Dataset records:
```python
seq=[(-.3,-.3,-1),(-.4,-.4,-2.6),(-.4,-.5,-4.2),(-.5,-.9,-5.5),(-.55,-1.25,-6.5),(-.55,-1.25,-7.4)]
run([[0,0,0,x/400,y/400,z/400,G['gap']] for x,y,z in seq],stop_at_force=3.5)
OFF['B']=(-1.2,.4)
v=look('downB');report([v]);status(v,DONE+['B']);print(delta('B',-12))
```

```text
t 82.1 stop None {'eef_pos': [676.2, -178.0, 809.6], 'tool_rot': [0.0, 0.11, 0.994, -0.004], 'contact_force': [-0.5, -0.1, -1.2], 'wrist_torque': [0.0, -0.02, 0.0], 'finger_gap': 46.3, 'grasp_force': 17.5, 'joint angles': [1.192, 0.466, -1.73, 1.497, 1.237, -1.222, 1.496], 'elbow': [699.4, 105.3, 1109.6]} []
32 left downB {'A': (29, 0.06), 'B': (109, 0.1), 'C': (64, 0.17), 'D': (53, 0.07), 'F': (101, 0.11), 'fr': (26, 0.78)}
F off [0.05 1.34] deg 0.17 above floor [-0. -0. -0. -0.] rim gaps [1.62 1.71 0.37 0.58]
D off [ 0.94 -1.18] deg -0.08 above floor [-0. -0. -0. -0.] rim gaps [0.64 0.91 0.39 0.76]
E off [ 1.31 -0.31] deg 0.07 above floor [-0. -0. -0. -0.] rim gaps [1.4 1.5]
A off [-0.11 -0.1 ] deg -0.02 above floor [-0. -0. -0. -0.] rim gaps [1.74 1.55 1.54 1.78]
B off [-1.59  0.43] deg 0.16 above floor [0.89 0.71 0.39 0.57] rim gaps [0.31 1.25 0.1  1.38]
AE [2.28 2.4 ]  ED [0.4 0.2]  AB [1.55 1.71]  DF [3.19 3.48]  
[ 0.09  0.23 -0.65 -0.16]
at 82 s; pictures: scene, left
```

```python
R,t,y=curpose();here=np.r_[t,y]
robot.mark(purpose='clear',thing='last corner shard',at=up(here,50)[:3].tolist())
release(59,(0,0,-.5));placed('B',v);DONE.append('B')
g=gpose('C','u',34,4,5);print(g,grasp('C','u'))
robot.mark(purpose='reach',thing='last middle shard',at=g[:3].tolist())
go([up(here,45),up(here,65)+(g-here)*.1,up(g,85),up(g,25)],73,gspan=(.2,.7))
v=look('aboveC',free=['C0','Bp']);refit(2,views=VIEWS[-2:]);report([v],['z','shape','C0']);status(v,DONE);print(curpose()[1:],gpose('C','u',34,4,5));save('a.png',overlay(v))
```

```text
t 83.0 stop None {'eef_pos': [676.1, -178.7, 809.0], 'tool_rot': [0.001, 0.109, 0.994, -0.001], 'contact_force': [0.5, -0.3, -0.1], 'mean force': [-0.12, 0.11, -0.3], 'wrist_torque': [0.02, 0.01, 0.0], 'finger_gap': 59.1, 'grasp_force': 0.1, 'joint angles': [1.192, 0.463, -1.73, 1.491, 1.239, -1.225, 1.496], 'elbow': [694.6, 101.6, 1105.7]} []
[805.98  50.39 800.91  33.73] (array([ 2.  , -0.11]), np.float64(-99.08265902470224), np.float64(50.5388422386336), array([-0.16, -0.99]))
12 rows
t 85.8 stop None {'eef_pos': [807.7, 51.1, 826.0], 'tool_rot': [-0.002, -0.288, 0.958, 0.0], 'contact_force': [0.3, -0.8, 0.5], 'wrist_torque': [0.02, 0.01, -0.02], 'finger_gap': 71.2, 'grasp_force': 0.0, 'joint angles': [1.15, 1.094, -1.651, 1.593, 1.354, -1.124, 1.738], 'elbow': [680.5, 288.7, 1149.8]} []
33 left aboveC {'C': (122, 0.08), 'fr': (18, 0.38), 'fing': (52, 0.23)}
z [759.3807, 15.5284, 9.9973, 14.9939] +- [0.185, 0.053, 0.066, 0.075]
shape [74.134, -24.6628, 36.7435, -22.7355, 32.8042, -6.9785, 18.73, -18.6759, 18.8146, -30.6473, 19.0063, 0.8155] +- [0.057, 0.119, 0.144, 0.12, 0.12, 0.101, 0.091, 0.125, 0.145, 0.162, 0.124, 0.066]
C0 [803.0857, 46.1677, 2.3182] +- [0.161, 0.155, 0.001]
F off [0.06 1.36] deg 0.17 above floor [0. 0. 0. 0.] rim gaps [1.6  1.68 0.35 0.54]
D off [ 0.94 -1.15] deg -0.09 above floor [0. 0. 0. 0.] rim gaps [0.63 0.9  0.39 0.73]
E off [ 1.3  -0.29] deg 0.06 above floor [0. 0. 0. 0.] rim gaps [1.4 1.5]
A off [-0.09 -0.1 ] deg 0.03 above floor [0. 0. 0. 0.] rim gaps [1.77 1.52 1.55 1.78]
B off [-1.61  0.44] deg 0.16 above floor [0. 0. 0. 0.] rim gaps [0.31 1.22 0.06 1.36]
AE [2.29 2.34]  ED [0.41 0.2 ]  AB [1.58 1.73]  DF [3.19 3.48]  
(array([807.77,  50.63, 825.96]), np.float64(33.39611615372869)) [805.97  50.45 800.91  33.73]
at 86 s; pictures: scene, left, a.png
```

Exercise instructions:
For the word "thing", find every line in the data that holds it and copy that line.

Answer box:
robot.mark(purpose='clear',thing='last corner shard',at=up(here,50)[:3].tolist())
robot.mark(purpose='reach',thing='last middle shard',at=g[:3].tolist())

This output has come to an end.